How to Properly Chart an IV Insertion

Intravenous (IV) insertion charting is the documentation of placing a catheter into a patient’s vein. This record-keeping establishes a clear legal record of the medical intervention and supports patient safety by facilitating the early detection of complications, such as phlebitis or infiltration, which can be tracked over time. Charting ensures the continuity of care, allowing different healthcare providers to understand the history and status of the patient’s vascular access device.

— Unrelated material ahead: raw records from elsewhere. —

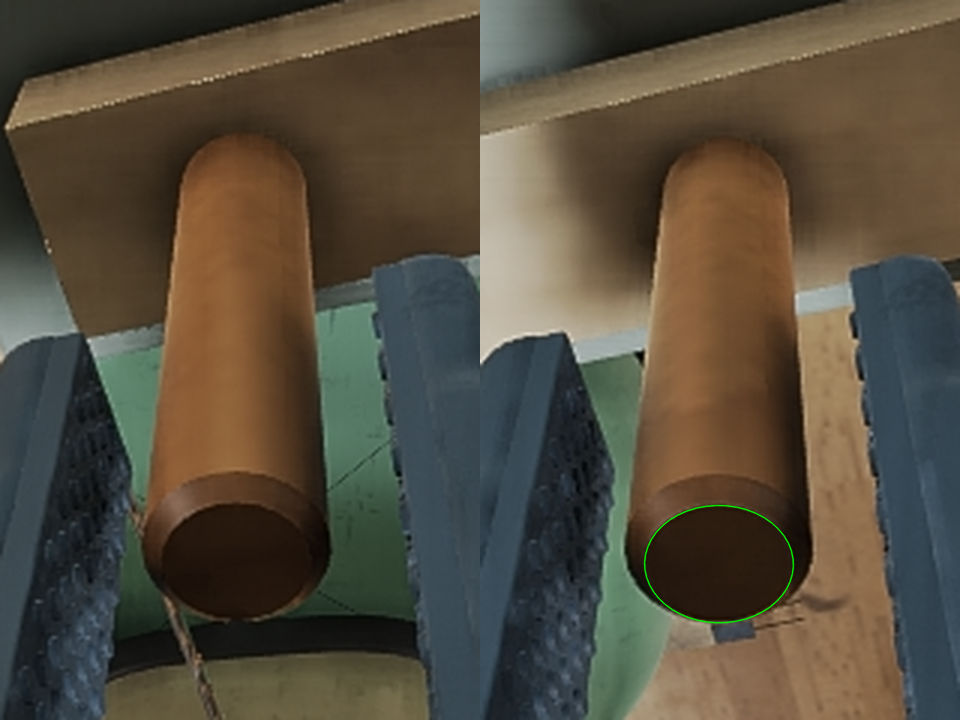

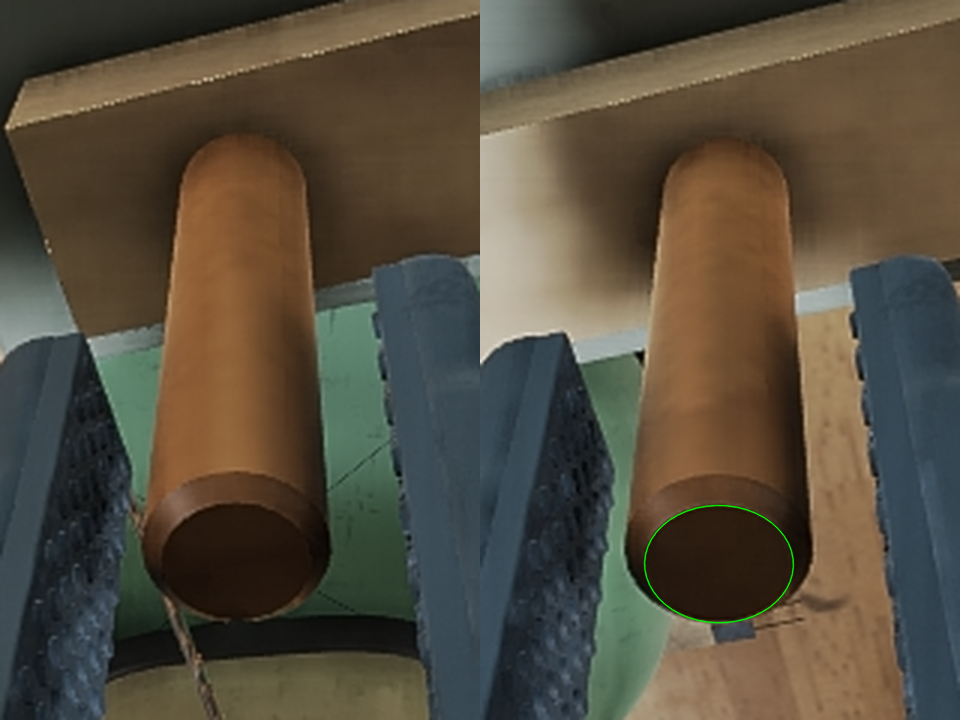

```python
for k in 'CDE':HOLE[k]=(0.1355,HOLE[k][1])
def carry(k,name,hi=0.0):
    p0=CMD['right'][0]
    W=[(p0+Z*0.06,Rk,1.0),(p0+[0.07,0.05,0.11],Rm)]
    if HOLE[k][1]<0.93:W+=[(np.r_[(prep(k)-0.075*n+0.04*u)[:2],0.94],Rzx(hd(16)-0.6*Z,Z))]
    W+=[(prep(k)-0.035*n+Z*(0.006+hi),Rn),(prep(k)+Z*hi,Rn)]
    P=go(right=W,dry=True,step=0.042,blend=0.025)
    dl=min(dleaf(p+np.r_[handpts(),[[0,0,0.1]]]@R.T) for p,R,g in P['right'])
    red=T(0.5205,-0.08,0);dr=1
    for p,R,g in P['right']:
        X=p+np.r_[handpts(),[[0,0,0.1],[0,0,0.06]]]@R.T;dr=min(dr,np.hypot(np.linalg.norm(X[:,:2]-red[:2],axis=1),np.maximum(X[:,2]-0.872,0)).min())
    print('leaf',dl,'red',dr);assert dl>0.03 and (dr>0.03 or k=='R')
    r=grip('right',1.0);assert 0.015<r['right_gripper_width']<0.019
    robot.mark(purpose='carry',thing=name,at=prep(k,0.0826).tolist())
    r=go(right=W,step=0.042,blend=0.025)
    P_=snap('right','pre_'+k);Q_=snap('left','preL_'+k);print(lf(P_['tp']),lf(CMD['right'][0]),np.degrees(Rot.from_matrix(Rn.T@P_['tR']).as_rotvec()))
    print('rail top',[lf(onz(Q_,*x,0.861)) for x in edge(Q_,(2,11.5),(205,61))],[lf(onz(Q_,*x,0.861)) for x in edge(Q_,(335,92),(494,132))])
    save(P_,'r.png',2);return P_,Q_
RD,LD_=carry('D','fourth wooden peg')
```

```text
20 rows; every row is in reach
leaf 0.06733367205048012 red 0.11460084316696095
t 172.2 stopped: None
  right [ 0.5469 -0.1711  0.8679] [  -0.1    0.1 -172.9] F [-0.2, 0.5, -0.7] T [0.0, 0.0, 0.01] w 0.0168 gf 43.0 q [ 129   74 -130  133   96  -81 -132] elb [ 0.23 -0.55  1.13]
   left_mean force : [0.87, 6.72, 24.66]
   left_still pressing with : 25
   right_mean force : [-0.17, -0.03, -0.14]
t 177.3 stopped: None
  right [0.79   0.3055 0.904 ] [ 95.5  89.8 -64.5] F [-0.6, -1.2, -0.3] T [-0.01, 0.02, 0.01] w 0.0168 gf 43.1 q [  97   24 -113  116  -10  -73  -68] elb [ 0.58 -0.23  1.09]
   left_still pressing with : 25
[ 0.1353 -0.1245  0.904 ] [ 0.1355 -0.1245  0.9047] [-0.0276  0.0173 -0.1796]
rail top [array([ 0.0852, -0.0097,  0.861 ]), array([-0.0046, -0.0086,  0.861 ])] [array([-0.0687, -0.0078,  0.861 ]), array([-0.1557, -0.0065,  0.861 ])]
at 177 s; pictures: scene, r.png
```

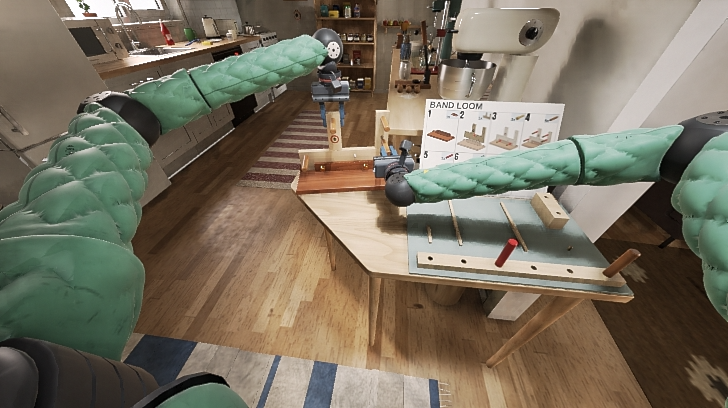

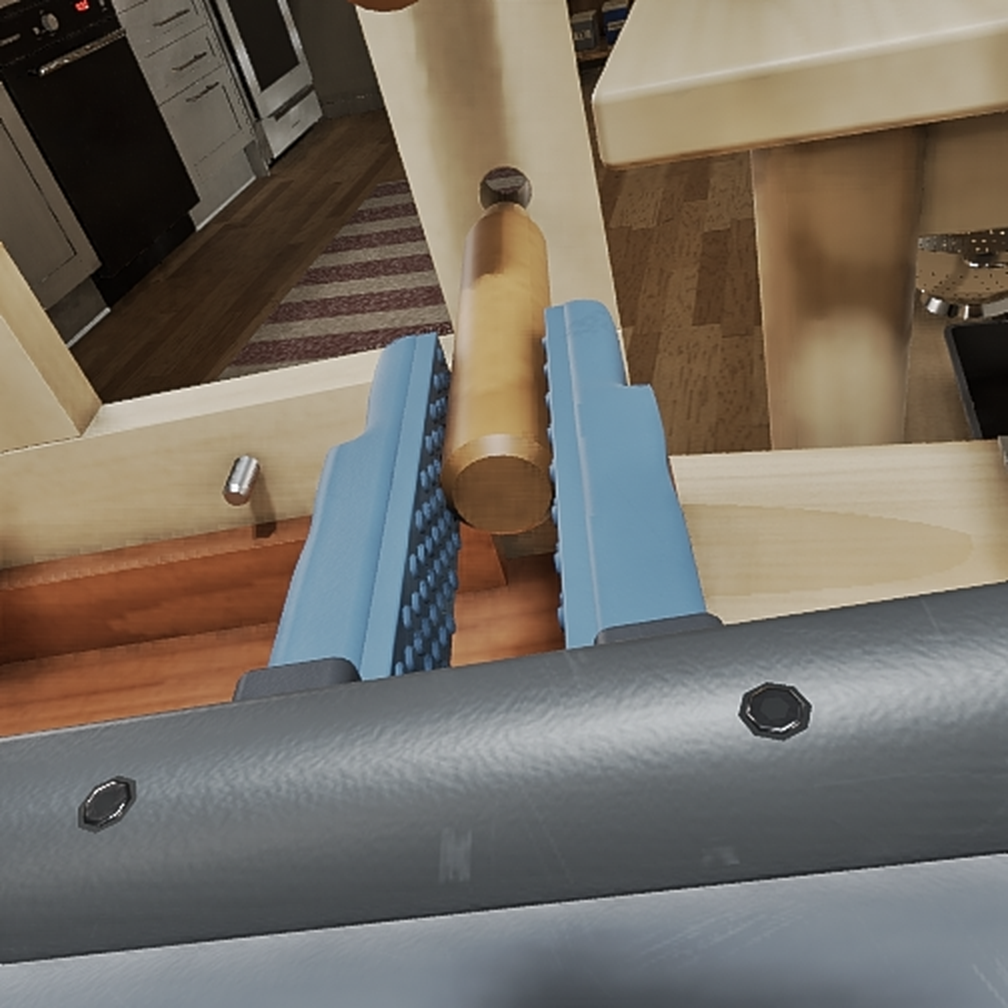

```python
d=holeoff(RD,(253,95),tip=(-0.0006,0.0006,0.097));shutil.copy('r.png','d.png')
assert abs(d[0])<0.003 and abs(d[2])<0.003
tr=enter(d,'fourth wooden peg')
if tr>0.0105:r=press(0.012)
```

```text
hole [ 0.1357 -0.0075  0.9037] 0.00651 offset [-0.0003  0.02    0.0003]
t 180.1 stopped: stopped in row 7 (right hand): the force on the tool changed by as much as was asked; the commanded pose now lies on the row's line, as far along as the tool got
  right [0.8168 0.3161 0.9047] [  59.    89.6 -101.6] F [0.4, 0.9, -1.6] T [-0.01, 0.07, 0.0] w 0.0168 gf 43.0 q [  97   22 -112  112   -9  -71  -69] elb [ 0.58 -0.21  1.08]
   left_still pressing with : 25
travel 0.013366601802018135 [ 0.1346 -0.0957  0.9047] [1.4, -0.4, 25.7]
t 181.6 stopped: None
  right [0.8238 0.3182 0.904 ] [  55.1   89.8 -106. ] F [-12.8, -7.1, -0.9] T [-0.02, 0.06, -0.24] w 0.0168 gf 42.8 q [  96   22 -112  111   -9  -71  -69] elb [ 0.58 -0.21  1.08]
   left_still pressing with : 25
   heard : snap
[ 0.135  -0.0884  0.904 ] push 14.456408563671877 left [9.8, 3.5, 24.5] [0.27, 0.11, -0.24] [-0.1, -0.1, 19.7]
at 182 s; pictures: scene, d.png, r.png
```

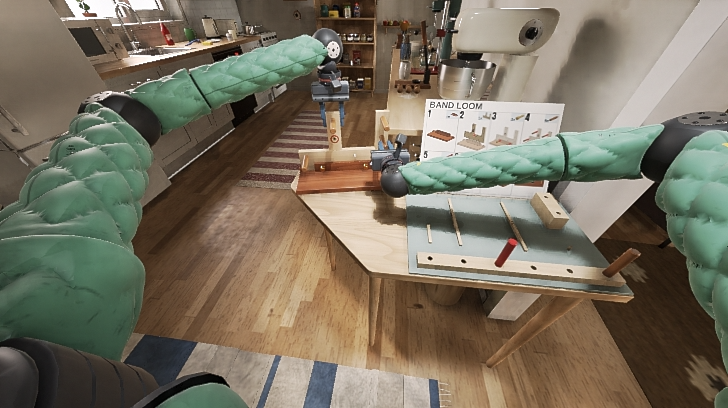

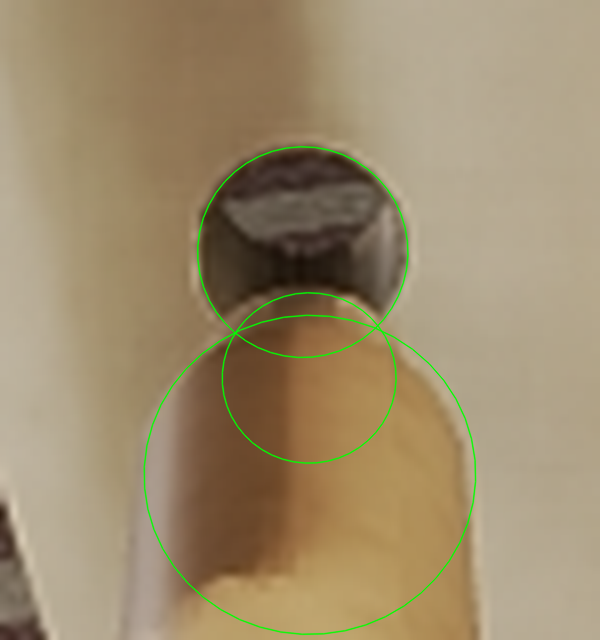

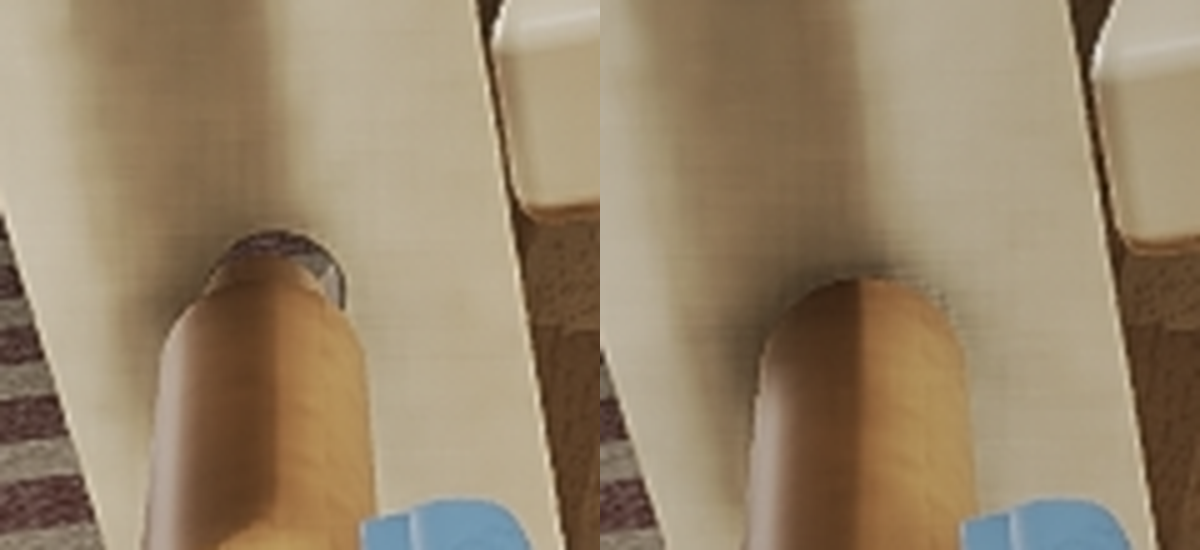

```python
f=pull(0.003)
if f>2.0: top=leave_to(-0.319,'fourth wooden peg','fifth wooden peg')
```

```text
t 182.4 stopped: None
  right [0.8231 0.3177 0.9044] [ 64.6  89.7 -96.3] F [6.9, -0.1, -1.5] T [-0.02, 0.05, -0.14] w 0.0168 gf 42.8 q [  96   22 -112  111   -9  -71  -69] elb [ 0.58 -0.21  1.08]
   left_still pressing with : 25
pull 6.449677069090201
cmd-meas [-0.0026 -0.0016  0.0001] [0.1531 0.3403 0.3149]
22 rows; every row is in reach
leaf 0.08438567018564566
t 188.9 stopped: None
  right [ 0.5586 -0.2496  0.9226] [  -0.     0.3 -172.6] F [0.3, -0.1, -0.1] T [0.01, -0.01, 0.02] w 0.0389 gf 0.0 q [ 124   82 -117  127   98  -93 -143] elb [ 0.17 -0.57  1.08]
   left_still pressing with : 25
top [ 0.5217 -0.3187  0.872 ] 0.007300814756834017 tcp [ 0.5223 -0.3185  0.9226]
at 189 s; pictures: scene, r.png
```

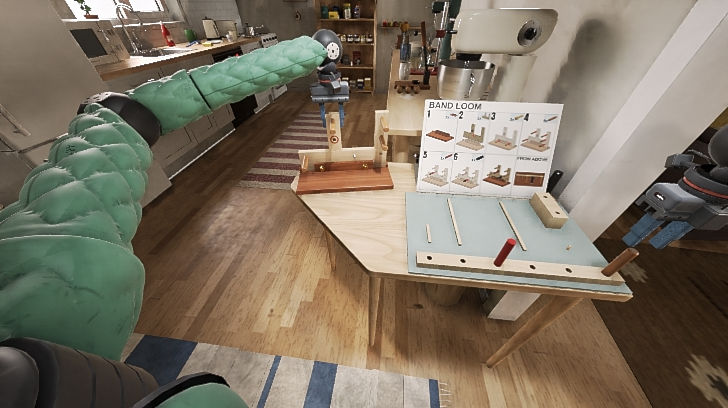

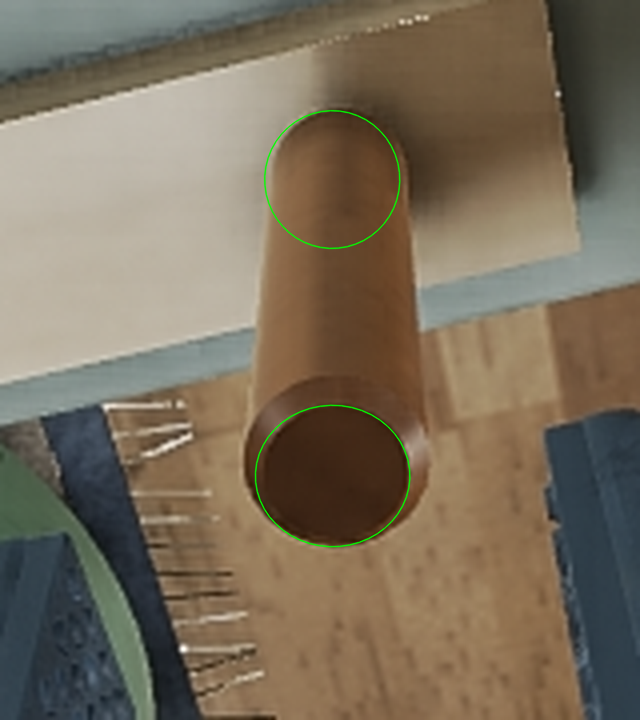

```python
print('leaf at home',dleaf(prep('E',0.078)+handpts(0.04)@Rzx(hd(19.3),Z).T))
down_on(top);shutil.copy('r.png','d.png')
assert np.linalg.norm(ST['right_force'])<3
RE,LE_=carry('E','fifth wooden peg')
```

Essential Elements of Initial Documentation

Initial documentation begins immediately upon successful placement, focusing on the objective facts of the insertion. Recording the exact date and time of the venipuncture provides a reference point for calculating the device’s maximum dwell time and monitoring schedule. The anatomical location of the catheter must be precisely identified, such as “Left forearm, cephalic vein,” to ensure accurate site assessment.

The physical specifications of the catheter must be recorded, including the gauge (diameter) and the length used. Documentation must also include the number of insertion attempts made before successful placement, along with the name or initials of the healthcare professional who performed the insertion.

Recording the Procedure and Immediate Patient Response

After initial facts are documented, charting shifts to the procedure and the patient’s immediate response. The type of antiseptic skin preparation used, such as chlorhexidine gluconate (CHG) or povidone-iodine, must be noted as an infection control measure. A description of the sterile dressing applied to secure the site should also be included.

Confirmation of the catheter’s functionality is documented by successful flushing, demonstrating the device is patent and ready for use. This involves noting that the line flushed easily with a sterile solution, like normal saline, without resistance or patient discomfort. The final step is documenting the patient’s immediate tolerance, noting any adverse event or pain rating.

Monitoring and Removal Documentation

Documentation continues throughout the life of the IV access, starting with regular site assessments to ensure the device remains safe. The frequency of these assessments (e.g., once per shift) must be recorded alongside the findings. Descriptions should be objective, noting if the site is clean, dry, and intact, or if there is redness or swelling.

Any maintenance procedures, such as a dressing change, require separate documentation of the date and time. When the IV access is discontinued, the removal process must be fully charted. Removal documentation includes the date and time the catheter was discontinued and a description of the insertion site post-removal. The integrity of the catheter tip must be confirmed and documented as intact to ensure no portion was retained within the vein.